Hace cuatro años, Luis Guillermo Solís Rivera asumió las riendas de Costa Rica tras ganar, dentro de un contexto favorable de cambio (y en relevo de un gobierno escaso en legitimidad política como el de Laura Chinchilla Miranda), gracias a un capital importante en la segunda ronda electoral. No obstante, según datos del CIEP-UCR, en los años posteriores a un 2014, de elevada aprobación popular (y su correlación con la participación histórica de la selección de fútbol en un mundial), la aprobación de su gobierno se redujo, luego se mantuvo, subió y finalmente bajó.

Igual que sus índices de aprobación, su comunicación estuvo llena de altibajos a lo largo de su administración. Hubo buenas intenciones, pero también mucho desconocimiento. La cereza en el pastel de la impericia se ejemplificó en el caso de corrupción llamado “cementazo”, al desconocer cómo gestionarlo desde el paradigma de la comunicación de crisis. Dicho escándalo fue tan grande que permeó en el reciente proceso electoral para elegir al sucesor del mismo Solís; proceso en el cual ningún candidato se encontró cerca del 40% de votos necesario para ganar en primera ronda, para que, luego, la famosa Opinión Consultiva de la Corte Interamericana de Derechos Humanos definiera el rumbo de la marea en torno a la segunda ronda de votaciones.

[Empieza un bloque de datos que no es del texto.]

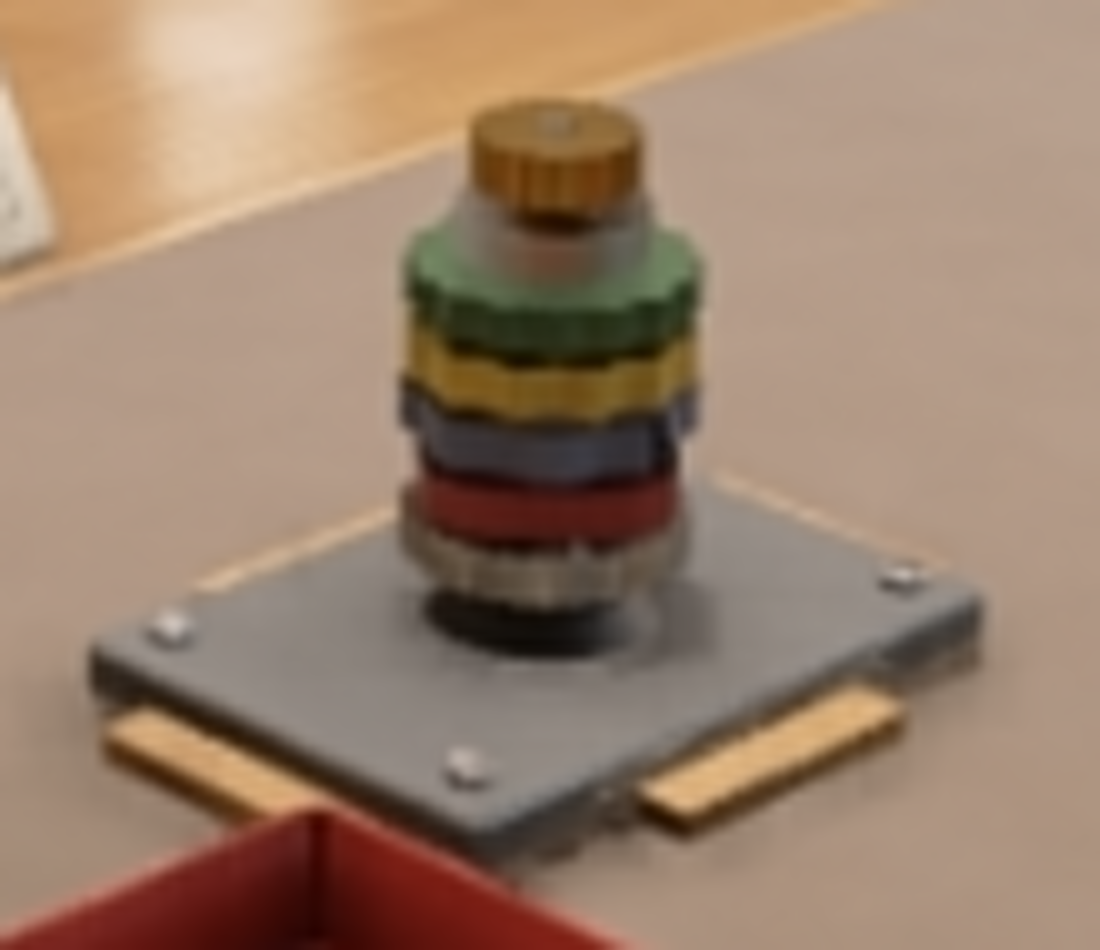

Y es que todo pareciera indicar que el hoy expresidente, desde su primer día en el cargo, trató con desdén a la Comunicación Política, seguramente, desde la burbuja de la victoria con los 1,3 millones de votos, o bien, desde la falacia de “las obras hablan por sí solas”. La comunicación de la administración Solís Rivera nunca contó con los elementos mínimos necesarios, tales como la articulación de sus mensajes (el Gobierno debe comunicar como un todo desde la generalidad, no desde las partes) y la planificación estratégica de estos (no es comunicar por comunicar, sino saber qué, cómo, cuándo y por dónde) para que, todo ello, derivara en el diseño de un macrorelato que le diera sentido político y social (impresión de “rumbo”) a su gestión, de modo que este fuera comprensible no solo para los targets electorales, sino para todos los ciudadanos con sus características particulares. Es decir, ser más que un recuento publicitario de cuánto dinero se ha gastado una administración en obra pública.

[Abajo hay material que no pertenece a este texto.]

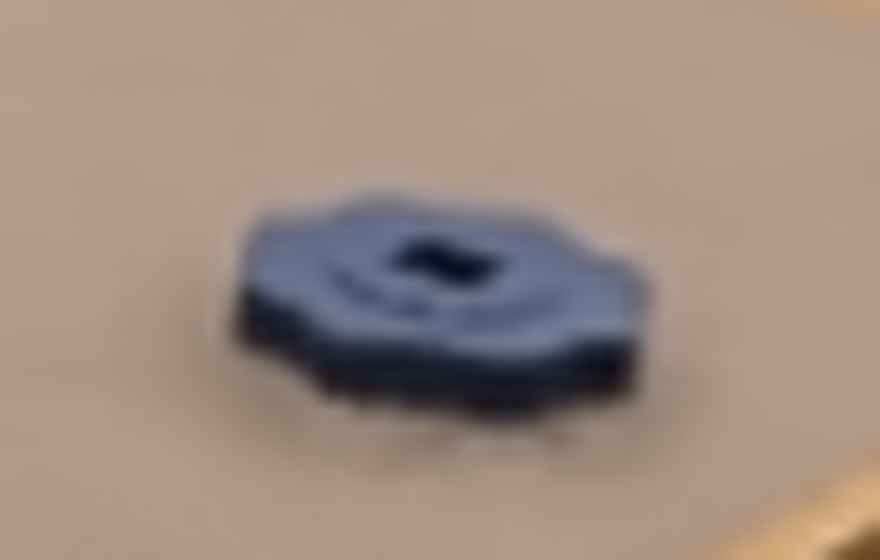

El poder contar con estos elementos mínimos pasa, inevitablemente, por la necesidad de tener una estructura empoderada y compuesta por personal multidisciplinario que, además de saber producir y emitir un mensaje por televisión, prensa, radio o redes sociales, tenga las capacidades para, entre otras cosas, analizar las variables contextuales que inciden en las percepciones hacia el Gobierno, comprender cómo funcionan la opinión pública y los medios de comunicación, identificar las demandas y peculiaridades de los diferentes sectores de la sociedad civil, grupos de presión, miembros de los supremos poderes, etc. Todo eso para que, a partir de ahí, planificar, en consonancia con el Presidente de la República y su gabinete (máxime cuando este está compuesto por miembros de distintos partidos, ideologías y agendas), una narrativa de gobierno que resulte en mensajes coherentes, inteligibles y convincentes.

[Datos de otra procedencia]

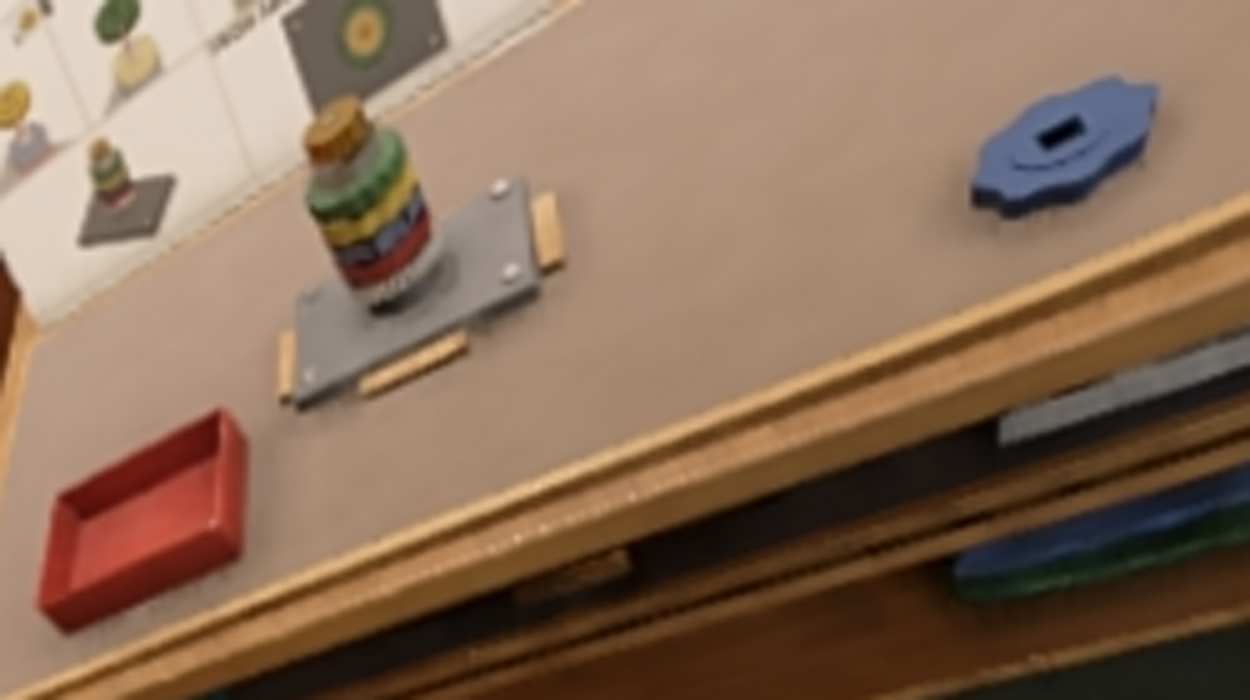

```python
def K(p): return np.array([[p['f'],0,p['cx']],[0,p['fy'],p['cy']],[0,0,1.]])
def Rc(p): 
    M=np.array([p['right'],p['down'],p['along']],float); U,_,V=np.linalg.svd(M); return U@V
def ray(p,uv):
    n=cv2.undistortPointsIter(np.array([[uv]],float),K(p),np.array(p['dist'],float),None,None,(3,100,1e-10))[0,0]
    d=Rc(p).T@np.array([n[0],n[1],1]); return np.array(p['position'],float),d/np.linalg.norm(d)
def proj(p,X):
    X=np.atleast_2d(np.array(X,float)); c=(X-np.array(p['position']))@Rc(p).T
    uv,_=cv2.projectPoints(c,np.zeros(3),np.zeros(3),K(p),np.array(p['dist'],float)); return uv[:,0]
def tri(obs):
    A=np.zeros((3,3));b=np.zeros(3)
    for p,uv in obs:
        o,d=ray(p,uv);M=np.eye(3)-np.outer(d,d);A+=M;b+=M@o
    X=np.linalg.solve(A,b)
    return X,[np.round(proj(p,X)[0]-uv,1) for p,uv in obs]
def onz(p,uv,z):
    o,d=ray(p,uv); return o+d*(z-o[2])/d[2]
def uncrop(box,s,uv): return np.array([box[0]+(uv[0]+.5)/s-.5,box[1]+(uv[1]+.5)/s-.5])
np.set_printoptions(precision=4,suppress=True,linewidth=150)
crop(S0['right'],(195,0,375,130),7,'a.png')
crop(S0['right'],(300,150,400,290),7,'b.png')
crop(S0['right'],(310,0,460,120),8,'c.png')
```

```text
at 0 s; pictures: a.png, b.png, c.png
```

Sin un discurso político articulado, planificado y lo más controlado posible a lo largo de cuatro años en función de los objetivos del Gobierno y, aún más importante, de los públicos heterogéneos a quienes se debe rendir cuentas, existen los riesgos consumados por el Gobierno saliente de ocasionar percepciones negativas sobre su “rumbo”, como también declaraciones contradictorias entre ministros del mismo gabinete, ocurrencias frente a los periodistas que generen titulares desfavorables (así como disputas contraproducentes contra medios de comunicación), reformas necesarias como la Fiscal comunicadas negligentemente a los contribuyentes y otras percepciones negativas que derivan en pérdida de credibilidad ante la ciudadanía, incluyendo con quienes se debe negociar en el ámbito público para poder tomar decisiones.

Al final, como señaló la Doctora en Ciencia Política, Yemile Mizrahi, “los gobiernos no solo tienen que hacer las cosas mejor, sino también tienen que lograr convencer a la población que efectivamente están haciendo las cosas mejor de lo que ofrece la oposición”. La comunicación gubernamental no es un asunto de sentido común, sino una dinámica en la cual los emisores (Gobierno) deben transmitir mensajes que legitimen sus políticas públicas ante millones de receptores (ciudadanía) con niveles de información diversos y, sobre todo, con diversidad de visiones de mundo, problemáticas, intereses y, en general, percepciones que no necesariamente legitimarán a priori (o mantendrán en el tiempo su aprobación) a una clase gobernante por el hecho de haber ganado las elecciones.